Représentée par Me Laurent BURGY de la SELARL LINK ASSOCIES, avocat au barreau de LYON, toque : 1748
INTIMÉE :
PRESTIG IMMO, société par actions simplifiée immatriculee au registre du commerce et des sociétés de LYON sous le numero 353 824 873 dont le siege social est situé [Adresse 2] à [Localité 4], agissant poursuites et diligences de ses représentants légaux en exercice y domiciliés en cette qualité au dit siege, propriétaire et bailleur. Ci-après dénommée PRESTIG’IMMO
Représentée par Me Etienne TETE, avocat au barreau de LYON, toque : 2015
* * * * * *
Date de clôture de l’instruction : 09 Mai 2023
Date des plaidoiries tenues en audience publique : 09 Mai 2023
Date de mise à disposition : 28 Juin 2023
Audience tenue par Bénédicte BOISSELET, président, et Karen STELLA, conseiller, qui ont siégé en rapporteurs sans opposition des avocats dûment avisés et ont rendu compte à la Cour dans leur délibéré,
assistés pendant les débats de William BOUKADIA, greffier
A l’audience, un membre de la Cour a fait le rapport, conformément à l’article 804 du code de procédure civile.
Composition de la Cour lors du délibéré :
– Bénédicte BOISSELET, président
– Karen STELLA, conseiller
– Véronique MASSON-BESSOU, conseiller
Arrêt Contradictoire rendu publiquement par mise à disposition au greffe de la cour d’appel, les parties en ayant été préalablement avisées dans les conditions prévues à l’article 450 alinéa 2 du code de procédure civile,
Signé par Bénédicte BOISSELET, président, et par William BOUKADIA, greffier, auquel la minute a été remise par le magistrat signataire.
* * * *
Exposé du litige
Par acte sous seing privé du 23 décembre 2011, [K] [Z] a consenti à [N] [I] un bail commercial portant sur divers locaux dépendant d’un immeuble situé à Caluire (département du Rhône), [Adresse 1].
Ce bail a été consenti pour une durée de neuf ans moyennant un loyer annuel en principal HT/HC de 3.794,03 € payable par trimestre d’avance et prévoit que les locaux sont à usage exclusif de pharmacie.
Par acte notarié du 18 décembre 2017, [K] [Z] a vendu ces locaux à la société Prestig’Immo.
Par acte sous seing privé du 14 janvier 2021, [N] [I], preneur, a cédé son officine de pharmacie à la société [Adresse 5].
Le 12 octobre 2021, la société Prestig’Immo a délivré à la société [Adresse 5] un commandement d’avoir à respecter les clauses du bail, visant la clause résolutoire.
Elle reprochait au preneur, constats d’huissier à l’appui, un défaut d’exploitation.
Le 7 février 2022, la société Prestig’Immo a délivré à la société [Adresse 5] un second commandement visant la clause résolutoire.
Considérant qu’il n’avait pas été satisfait à ces deux commandements par le preneur, la société Prestig’Immo, par exploit du 26 avril 2022, a assigné la société [Adresse 5] devant le juge des référés du Tribunal judiciaire de Lyon aux fins de voir au principal constater l’acquisition de la clause résolutoire au 7 mars 2022 et statuer sur ses conséquences.
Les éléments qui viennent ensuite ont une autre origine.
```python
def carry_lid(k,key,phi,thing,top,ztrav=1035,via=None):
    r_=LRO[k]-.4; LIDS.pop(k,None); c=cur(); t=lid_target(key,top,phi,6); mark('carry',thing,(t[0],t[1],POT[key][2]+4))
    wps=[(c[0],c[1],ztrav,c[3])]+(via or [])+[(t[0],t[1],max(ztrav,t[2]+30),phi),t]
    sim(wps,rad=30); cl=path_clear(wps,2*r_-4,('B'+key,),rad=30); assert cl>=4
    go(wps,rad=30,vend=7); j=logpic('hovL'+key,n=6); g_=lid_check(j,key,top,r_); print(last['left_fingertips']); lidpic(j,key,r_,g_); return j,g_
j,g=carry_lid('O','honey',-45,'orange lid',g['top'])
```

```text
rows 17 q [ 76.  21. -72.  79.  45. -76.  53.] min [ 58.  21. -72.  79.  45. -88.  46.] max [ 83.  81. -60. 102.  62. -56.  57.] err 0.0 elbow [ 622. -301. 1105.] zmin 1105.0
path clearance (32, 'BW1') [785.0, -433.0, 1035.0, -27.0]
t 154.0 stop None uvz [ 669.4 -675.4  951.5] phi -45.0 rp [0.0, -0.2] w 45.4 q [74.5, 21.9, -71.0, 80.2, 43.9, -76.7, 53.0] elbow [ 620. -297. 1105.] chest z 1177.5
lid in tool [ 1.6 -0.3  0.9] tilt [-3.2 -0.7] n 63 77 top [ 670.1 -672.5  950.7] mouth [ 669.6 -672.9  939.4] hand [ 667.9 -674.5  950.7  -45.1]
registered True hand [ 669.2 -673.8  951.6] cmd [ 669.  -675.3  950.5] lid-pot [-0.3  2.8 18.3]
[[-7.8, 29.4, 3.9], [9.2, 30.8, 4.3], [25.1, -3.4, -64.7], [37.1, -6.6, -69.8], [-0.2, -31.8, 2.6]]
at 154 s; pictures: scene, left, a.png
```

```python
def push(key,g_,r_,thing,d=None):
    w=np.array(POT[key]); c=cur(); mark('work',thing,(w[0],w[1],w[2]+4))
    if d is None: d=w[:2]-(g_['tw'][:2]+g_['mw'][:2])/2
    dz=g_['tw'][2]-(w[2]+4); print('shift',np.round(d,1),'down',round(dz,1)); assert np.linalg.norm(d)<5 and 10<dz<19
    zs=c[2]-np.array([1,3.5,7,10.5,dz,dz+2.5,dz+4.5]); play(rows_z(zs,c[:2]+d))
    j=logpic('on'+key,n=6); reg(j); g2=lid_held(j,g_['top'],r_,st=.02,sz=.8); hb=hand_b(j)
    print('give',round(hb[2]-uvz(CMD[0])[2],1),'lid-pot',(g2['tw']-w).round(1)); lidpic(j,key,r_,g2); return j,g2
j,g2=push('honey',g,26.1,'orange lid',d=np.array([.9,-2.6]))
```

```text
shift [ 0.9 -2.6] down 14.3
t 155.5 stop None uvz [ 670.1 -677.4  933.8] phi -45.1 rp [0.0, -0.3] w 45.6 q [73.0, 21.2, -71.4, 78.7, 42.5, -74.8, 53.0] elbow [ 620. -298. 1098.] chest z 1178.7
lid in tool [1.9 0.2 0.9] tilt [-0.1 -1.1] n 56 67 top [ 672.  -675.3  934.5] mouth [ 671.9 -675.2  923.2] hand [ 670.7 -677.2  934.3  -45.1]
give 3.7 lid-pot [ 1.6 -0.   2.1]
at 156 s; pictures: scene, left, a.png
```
Par ordonnance du 26 septembre 2022, le Juge des référé a :
Constaté la résiliation du bail à la date du 8 mars 2022,
Condamné la société [Adresse 5] et tout occupant de son chef à quitter les lieux, si besoin est par expulsion, avec le concours si nécessaire de la force publique et d’un serrurier,
Condamné la société [Adresse 5] à payer une indemnité d’occupation provisionnelle d’un montant équivalent à celui des loyers et des charges jusqu’au départ effectif des lieux,
Dit n’y avoir lieu à application de la clause pénale,
Condamné la société [Adresse 5] aux dépens,
Condamné la société [Adresse 5] à payer à la société Prestig’Immo la somme de 1.200 € par application des dispositions de l’article 700 du Code de procédure civile.
Le juge des référés a retenu en substance :
qu’aux termes du contrat de bail, le preneur doit tenir les lieux loués constamment garnis d’objets mobiliers et matériel pour pouvoir répondre en tout temps du loyer en principal et de ses accessoires et de l’entière exécution des charges et conditions du bail et tenir toujours les locaux ouverts ;
que l’obligation d’ouverture ne constitue pas une clause de style car permettant de maintenir une bonne achalandise du commerce et de conserver sa valeur et son attractivité ;
que le défaut d’exploitation des lieux est suffisamment établi par la production de quatre constats d’huissier, le locataire admettant que la pharmacie n’est ouverte que le lundi, ce qui est insuffisant pour considérer que l’exploitation est réelle et suffisante, outre qu’en réalité le commerce n’est pas ouvert certains lundis.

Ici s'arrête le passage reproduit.